The Pathfinder Challenges support collaborative research and innovation from consortia or applications from single legal entities (unless stated otherwise in the specific challenge chapter). In case of a consortium your proposal must be submitted by the coordinator on behalf of the consortium that includes at least two independent legal entities. The legal entities may for example be universities, research organisations, SMEs, start-ups, natural persons. In the case of mono-beneficiary projects, mid-caps and larger companies will not be permitted.
The call deadline for submitting your proposal is 27 October 2021 at 17h00 Brussels local time.

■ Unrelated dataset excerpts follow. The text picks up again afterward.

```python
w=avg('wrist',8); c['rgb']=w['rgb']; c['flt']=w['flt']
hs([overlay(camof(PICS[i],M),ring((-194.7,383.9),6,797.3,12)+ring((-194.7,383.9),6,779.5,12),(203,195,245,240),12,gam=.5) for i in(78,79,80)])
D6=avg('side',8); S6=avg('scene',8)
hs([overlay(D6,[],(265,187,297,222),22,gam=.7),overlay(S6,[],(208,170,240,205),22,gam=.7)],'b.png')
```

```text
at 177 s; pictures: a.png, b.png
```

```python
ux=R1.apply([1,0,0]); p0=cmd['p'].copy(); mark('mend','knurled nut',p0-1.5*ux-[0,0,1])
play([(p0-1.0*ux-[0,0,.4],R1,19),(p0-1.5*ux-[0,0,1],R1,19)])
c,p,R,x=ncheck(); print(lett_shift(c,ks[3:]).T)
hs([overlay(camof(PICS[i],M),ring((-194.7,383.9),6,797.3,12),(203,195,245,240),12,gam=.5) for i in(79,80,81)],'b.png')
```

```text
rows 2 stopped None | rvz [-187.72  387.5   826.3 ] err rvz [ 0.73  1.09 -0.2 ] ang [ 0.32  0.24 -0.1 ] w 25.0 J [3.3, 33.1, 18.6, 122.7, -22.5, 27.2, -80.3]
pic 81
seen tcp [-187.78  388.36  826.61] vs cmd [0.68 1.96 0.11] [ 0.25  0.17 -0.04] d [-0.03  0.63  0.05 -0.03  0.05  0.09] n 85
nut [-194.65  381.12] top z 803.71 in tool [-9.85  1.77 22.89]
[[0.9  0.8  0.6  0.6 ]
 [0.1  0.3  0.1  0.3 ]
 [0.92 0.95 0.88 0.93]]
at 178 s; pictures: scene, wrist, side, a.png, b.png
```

You must submit your proposal via the European Funding & Tender Opportunities Portal.
Sections 1 to 3 of the part B of your proposal, corresponding respectively to the evaluation criteria Excellence, Impact, and Quality and Efficiency of the Implementation, must consist of a maximum of 25 A4 pages.
You will be informed about the outcome of the evaluation 5 months after call deadline (indicative), and your grant agreement will be signed by 8 months after call deadline (indicative).